U.S. President Donald Trump urges China to increase their import of soybeans from the U.S. fourfold, as the deadline for their trade truce approaches.
In the ongoing trade war between the US and China, the impact of increased US soybean exports to China on the trade deficit and US farmers in 2025 is limited and uncertain. This is due to a shift in Chinese demand towards Brazilian soybeans, which has kept US exports subdued.
New US soybean export sales are at a 20-year low around 3 million metric tons, with China not having bought any new-crop soybeans by late July. This delay dampens prospects for significant soybean export growth to China in the current marketing year.
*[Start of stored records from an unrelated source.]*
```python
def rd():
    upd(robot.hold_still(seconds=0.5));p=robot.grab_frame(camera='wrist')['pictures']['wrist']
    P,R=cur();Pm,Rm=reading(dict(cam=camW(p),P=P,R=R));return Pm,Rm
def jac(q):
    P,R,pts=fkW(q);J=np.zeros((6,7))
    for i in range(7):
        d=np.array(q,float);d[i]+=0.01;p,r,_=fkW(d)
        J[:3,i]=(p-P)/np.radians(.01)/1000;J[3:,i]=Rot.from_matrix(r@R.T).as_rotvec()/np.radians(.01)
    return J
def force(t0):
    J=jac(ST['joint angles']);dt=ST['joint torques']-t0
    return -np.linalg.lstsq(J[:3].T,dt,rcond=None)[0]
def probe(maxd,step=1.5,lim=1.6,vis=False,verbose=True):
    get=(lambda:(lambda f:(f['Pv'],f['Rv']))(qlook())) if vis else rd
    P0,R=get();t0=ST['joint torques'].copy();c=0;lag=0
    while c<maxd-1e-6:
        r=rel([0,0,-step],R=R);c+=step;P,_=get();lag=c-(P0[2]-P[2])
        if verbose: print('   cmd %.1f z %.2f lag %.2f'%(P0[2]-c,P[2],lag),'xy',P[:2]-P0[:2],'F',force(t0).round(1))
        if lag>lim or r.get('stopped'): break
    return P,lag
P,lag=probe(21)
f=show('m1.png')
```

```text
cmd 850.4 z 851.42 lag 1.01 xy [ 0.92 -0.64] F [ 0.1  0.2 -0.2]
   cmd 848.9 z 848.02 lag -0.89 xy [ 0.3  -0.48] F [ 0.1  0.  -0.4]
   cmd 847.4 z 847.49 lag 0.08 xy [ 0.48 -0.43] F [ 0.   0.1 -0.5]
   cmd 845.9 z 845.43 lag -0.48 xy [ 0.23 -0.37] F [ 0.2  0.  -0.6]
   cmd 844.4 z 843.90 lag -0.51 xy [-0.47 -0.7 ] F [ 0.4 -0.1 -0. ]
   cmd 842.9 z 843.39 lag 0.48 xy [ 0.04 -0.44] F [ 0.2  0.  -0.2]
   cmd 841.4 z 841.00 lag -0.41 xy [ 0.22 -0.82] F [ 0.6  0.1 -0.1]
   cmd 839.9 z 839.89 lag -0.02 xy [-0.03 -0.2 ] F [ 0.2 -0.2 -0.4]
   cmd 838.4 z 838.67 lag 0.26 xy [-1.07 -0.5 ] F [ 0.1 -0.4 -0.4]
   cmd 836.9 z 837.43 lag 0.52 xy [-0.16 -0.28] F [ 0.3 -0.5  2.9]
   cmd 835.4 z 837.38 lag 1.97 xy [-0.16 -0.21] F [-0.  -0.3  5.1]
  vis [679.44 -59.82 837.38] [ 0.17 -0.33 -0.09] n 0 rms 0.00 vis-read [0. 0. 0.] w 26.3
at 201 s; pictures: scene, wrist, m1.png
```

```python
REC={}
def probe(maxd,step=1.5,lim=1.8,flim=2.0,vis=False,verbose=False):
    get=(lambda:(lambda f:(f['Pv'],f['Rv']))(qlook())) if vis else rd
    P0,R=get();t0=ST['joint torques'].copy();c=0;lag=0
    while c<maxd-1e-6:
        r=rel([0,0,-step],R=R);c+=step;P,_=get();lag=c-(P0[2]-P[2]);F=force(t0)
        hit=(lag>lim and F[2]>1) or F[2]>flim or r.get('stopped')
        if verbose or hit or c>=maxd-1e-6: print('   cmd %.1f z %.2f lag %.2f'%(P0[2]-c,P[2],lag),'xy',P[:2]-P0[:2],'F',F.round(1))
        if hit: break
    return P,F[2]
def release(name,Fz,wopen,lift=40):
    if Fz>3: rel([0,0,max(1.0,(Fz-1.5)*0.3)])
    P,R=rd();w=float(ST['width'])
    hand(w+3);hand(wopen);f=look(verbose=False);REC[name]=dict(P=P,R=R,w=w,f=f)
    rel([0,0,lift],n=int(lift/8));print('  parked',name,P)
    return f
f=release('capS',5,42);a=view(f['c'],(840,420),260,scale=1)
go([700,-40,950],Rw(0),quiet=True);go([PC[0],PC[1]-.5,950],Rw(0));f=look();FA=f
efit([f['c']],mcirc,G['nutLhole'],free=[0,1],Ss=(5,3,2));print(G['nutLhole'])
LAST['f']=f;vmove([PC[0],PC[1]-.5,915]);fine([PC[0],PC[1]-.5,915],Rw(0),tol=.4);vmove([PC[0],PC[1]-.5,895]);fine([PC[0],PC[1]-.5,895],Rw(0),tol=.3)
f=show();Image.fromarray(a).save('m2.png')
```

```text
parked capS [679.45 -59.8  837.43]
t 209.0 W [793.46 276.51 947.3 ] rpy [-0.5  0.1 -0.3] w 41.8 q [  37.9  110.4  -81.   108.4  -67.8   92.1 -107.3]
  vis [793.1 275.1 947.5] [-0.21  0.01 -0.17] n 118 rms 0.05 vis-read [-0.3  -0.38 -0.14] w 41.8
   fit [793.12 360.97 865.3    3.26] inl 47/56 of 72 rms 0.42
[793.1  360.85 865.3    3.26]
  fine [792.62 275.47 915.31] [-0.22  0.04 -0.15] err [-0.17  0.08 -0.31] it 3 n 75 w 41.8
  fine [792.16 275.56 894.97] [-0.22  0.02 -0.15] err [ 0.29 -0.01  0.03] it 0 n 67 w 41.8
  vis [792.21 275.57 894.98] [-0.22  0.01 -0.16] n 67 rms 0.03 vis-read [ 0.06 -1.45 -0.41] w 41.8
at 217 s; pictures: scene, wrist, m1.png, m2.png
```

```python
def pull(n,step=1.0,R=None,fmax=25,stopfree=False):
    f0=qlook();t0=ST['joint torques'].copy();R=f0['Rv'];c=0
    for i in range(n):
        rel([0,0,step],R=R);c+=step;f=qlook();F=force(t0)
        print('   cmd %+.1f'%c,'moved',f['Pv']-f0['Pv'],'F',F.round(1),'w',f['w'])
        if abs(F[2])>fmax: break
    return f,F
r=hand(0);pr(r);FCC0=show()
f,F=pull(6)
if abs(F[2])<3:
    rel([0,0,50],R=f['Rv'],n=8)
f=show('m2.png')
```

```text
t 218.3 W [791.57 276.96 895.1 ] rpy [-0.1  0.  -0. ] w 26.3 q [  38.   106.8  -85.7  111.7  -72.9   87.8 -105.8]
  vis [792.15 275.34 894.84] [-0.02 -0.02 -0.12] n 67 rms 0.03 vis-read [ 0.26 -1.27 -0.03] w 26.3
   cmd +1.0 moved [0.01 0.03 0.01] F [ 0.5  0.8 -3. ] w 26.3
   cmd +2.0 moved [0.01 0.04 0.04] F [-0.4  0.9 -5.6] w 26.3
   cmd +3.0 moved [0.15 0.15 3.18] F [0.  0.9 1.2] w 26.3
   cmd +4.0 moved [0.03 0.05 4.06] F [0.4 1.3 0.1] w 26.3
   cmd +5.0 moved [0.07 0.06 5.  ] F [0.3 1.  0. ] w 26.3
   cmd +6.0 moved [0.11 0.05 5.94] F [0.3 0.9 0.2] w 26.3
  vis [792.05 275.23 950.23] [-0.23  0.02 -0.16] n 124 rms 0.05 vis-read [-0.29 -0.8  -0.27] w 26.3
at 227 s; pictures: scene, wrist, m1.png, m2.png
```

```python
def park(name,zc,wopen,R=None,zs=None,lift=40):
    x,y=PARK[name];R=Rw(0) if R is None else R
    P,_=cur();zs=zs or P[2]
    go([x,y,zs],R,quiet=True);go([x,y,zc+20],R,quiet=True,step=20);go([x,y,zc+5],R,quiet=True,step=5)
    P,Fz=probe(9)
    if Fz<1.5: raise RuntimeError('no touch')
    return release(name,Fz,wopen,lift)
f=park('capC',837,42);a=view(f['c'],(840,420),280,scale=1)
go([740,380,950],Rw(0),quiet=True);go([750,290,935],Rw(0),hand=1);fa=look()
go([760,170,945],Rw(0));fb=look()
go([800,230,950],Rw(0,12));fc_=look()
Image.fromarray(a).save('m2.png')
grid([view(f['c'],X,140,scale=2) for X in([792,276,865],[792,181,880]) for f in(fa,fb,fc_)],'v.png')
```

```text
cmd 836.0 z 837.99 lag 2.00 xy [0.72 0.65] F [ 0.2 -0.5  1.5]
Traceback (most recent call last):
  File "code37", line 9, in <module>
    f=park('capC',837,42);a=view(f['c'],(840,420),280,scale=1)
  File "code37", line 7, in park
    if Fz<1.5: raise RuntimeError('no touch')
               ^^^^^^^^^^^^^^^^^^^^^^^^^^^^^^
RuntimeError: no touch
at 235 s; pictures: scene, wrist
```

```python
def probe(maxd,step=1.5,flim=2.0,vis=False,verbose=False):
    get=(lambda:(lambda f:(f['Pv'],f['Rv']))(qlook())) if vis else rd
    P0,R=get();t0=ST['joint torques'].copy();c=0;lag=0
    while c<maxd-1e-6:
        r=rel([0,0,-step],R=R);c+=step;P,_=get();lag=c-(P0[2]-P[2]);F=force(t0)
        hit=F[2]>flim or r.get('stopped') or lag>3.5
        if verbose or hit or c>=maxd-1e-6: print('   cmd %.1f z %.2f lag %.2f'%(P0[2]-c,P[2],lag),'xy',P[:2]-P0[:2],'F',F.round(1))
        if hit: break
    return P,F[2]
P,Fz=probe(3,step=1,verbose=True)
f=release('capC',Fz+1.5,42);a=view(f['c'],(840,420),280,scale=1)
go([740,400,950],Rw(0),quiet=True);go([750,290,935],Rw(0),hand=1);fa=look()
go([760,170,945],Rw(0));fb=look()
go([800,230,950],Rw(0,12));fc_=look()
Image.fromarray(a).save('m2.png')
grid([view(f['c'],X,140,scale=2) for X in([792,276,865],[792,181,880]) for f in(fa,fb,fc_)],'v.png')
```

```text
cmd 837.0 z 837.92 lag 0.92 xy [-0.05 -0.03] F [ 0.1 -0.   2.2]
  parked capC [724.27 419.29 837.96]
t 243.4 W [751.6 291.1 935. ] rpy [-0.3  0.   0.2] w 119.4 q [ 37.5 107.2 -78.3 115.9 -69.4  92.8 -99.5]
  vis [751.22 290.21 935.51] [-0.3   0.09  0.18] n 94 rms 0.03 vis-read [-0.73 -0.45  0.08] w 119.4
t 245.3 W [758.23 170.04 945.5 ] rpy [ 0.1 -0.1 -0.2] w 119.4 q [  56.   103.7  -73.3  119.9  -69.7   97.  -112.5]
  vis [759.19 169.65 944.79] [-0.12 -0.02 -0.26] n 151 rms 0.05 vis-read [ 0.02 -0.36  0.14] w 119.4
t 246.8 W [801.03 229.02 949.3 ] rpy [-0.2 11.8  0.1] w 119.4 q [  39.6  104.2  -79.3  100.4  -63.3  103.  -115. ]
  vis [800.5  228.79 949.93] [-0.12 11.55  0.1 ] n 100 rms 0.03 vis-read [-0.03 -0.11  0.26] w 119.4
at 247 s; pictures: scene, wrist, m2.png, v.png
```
China’s soybean imports from Brazil dominate, with Brazil shipping record volumes and offering lower prices and logistical advantages over US soybeans. Brazil controls roughly 80% of China’s soybean imports in 2025, while US market share remains minimal.
The lack of increased US soybean exports to China has contributed to a record agricultural trade deficit for the US in early 2025 of $4.1 billion as US exports lag behind imports.
Despite political signals like President Trump’s call to quadruple soybean imports from China, skepticism prevails in the market about China dramatically increasing purchases from the US soon.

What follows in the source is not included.